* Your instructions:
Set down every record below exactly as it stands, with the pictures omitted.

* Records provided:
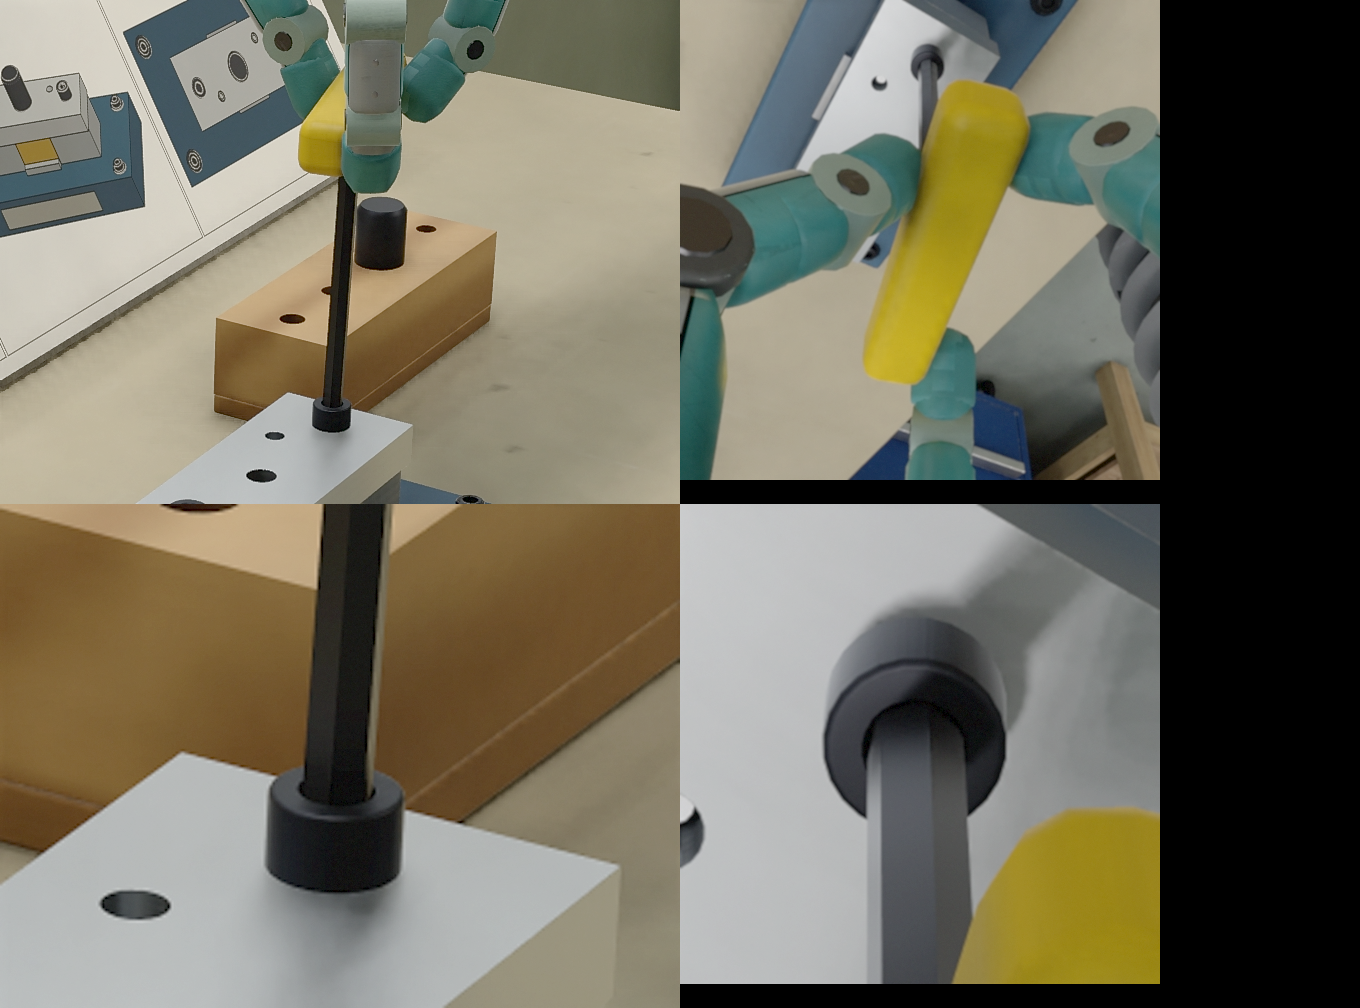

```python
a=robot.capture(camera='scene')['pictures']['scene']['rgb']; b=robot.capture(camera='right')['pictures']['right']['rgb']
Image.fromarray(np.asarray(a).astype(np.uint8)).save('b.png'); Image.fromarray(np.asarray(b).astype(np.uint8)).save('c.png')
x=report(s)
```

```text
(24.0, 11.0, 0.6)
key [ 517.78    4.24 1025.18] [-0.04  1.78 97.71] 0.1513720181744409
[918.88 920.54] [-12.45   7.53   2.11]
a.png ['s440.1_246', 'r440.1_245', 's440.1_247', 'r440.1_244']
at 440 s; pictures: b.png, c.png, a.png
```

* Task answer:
```python
a=robot.capture(camera='scene')['pictures']['scene']['rgb']; b=robot.capture(camera='right')['pictures']['right']['rgb']
Image.fromarray(np.asarray(a).astype(np.uint8)).save('b.png'); Image.fromarray(np.asarray(b).astype(np.uint8)).save('c.png')
x=report(s)
```

```text
(24.0, 11.0, 0.6)
key [ 517.78    4.24 1025.18] [-0.04  1.78 97.71] 0.1513720181744409
[918.88 920.54] [-12.45   7.53   2.11]
a.png ['s440.1_246', 'r440.1_245', 's440.1_247', 'r440.1_244']
at 440 s; pictures: b.png, c.png, a.png
```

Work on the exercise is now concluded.